Review Comment:
This paper presents a technique for answering SPARQL queries under RDF entailment. The technique uses precomputed indexes that identify candidate entities that can map to the variables in the query, after which a filtering technique is used to compute the query answers.
This paper suffers from numerous problems, all of which make the paper unsuitable for publication in SWJ. Moreover, I do not believe that additional revisions can help improve this paper. In particular, I will next present in detail many technical issues, and I believe that to address them would require changing the approach and the experimental setting so much that the result would be a completely different paper. Therefore, I believe that the appropriate course of action is to reject this paper.
The following list summarises my points of criticism at a high level.

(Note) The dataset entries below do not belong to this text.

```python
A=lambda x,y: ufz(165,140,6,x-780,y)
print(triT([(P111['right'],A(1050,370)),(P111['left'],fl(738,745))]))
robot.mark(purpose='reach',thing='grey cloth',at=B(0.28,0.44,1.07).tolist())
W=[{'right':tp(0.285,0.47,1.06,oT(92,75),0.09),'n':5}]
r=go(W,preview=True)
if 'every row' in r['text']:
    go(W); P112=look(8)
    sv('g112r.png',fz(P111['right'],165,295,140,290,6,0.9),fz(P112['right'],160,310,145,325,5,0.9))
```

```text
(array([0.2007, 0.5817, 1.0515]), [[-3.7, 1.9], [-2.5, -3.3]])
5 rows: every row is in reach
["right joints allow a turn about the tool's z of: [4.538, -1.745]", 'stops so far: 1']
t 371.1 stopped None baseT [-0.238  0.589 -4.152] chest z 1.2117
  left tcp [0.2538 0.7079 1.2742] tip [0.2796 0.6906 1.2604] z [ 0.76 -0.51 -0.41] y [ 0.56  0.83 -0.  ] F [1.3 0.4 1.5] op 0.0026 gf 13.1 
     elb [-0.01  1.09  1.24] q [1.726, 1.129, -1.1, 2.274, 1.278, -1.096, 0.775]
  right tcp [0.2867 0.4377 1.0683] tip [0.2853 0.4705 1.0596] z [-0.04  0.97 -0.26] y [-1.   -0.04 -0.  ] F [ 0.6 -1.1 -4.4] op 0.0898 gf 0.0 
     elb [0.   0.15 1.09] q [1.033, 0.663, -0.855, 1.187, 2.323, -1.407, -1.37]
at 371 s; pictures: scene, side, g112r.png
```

* The presented algorithms overlook many important details and, in fact, do not seem to be able to handle all SPARQL BGP queries. Please note that I am not complaining about not handling all of SPARQL; rather, the approach does not seem to be able to handle triple patters of certain forms (such as those containing variables in class or property position, patterns with multiple properties between pairs of variables, or patterns without rdf:type edges). In my detailed comments I give specific examples of places that seem to imply this.
* The paper has been poorly written and is unclear in many places. Formal definitions are used inappropriately. Many details of the presented approach are left unclear.

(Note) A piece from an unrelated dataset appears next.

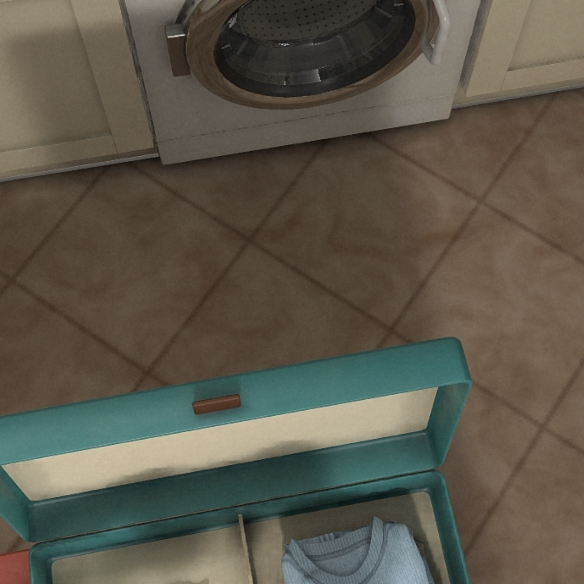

* The experimental setting seems to be fundamentally flawed. The authors compare the performance of their system with systems that were not designed to support reasoning with RDFS; to overcome this problem, the authors use a reformulation approach when running queries in competitor systems. As I discuss in detail below, this does not facilitate a fair comparison.
I will next present my detailed comments about the paper. I will introduce them in the order in which I found them in the paper (rather than in the order of importance).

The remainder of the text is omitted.